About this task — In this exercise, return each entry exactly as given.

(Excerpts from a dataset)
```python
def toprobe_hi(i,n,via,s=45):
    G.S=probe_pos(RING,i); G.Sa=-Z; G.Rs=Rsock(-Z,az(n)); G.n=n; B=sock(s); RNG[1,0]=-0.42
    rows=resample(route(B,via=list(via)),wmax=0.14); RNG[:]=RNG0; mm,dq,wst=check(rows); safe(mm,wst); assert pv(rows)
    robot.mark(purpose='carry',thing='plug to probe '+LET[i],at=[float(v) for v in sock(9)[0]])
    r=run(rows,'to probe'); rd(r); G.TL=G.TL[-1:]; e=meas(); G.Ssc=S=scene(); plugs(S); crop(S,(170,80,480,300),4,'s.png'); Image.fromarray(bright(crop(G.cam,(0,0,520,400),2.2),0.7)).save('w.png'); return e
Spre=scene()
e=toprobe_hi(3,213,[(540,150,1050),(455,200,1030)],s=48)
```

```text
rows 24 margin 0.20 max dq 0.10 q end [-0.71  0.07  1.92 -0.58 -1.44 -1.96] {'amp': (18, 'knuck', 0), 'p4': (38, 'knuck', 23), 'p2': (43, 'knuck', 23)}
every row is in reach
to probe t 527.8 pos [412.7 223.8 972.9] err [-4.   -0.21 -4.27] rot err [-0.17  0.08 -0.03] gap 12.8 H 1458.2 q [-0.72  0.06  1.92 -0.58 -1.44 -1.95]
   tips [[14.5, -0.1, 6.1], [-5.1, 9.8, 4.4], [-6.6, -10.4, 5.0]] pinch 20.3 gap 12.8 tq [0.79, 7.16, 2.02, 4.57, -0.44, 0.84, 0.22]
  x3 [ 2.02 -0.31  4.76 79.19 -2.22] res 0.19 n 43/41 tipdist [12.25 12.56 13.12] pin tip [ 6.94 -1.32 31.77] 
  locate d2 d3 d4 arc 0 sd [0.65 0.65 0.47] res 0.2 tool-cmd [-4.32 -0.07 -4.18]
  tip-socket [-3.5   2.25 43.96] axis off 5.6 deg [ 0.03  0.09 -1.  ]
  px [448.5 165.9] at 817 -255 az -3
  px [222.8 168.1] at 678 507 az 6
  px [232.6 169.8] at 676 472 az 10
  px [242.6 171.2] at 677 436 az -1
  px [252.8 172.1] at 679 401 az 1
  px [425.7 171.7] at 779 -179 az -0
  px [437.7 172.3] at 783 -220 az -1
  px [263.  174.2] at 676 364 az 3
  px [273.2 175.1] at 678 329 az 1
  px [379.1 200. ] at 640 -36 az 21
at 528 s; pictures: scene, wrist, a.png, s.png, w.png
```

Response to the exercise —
```python
def toprobe_hi(i,n,via,s=45):
    G.S=probe_pos(RING,i); G.Sa=-Z; G.Rs=Rsock(-Z,az(n)); G.n=n; B=sock(s); RNG[1,0]=-0.42
    rows=resample(route(B,via=list(via)),wmax=0.14); RNG[:]=RNG0; mm,dq,wst=check(rows); safe(mm,wst); assert pv(rows)
    robot.mark(purpose='carry',thing='plug to probe '+LET[i],at=[float(v) for v in sock(9)[0]])
    r=run(rows,'to probe'); rd(r); G.TL=G.TL[-1:]; e=meas(); G.Ssc=S=scene(); plugs(S); crop(S,(170,80,480,300),4,'s.png'); Image.fromarray(bright(crop(G.cam,(0,0,520,400),2.2),0.7)).save('w.png'); return e
Spre=scene()
e=toprobe_hi(3,213,[(540,150,1050),(455,200,1030)],s=48)
```

```text
rows 24 margin 0.20 max dq 0.10 q end [-0.71  0.07  1.92 -0.58 -1.44 -1.96] {'amp': (18, 'knuck', 0), 'p4': (38, 'knuck', 23), 'p2': (43, 'knuck', 23)}
every row is in reach
to probe t 527.8 pos [412.7 223.8 972.9] err [-4.   -0.21 -4.27] rot err [-0.17  0.08 -0.03] gap 12.8 H 1458.2 q [-0.72  0.06  1.92 -0.58 -1.44 -1.95]
   tips [[14.5, -0.1, 6.1], [-5.1, 9.8, 4.4], [-6.6, -10.4, 5.0]] pinch 20.3 gap 12.8 tq [0.79, 7.16, 2.02, 4.57, -0.44, 0.84, 0.22]
  x3 [ 2.02 -0.31  4.76 79.19 -2.22] res 0.19 n 43/41 tipdist [12.25 12.56 13.12] pin tip [ 6.94 -1.32 31.77] 
  locate d2 d3 d4 arc 0 sd [0.65 0.65 0.47] res 0.2 tool-cmd [-4.32 -0.07 -4.18]
  tip-socket [-3.5   2.25 43.96] axis off 5.6 deg [ 0.03  0.09 -1.  ]
  px [448.5 165.9] at 817 -255 az -3
  px [222.8 168.1] at 678 507 az 6
  px [232.6 169.8] at 676 472 az 10
  px [242.6 171.2] at 677 436 az -1
  px [252.8 172.1] at 679 401 az 1
  px [425.7 171.7] at 779 -179 az -0
  px [437.7 172.3] at 783 -220 az -1
  px [263.  174.2] at 676 364 az 3
  px [273.2 175.1] at 678 329 az 1
  px [379.1 200. ] at 640 -36 az 21
at 528 s; pictures: scene, wrist, a.png, s.png, w.png
```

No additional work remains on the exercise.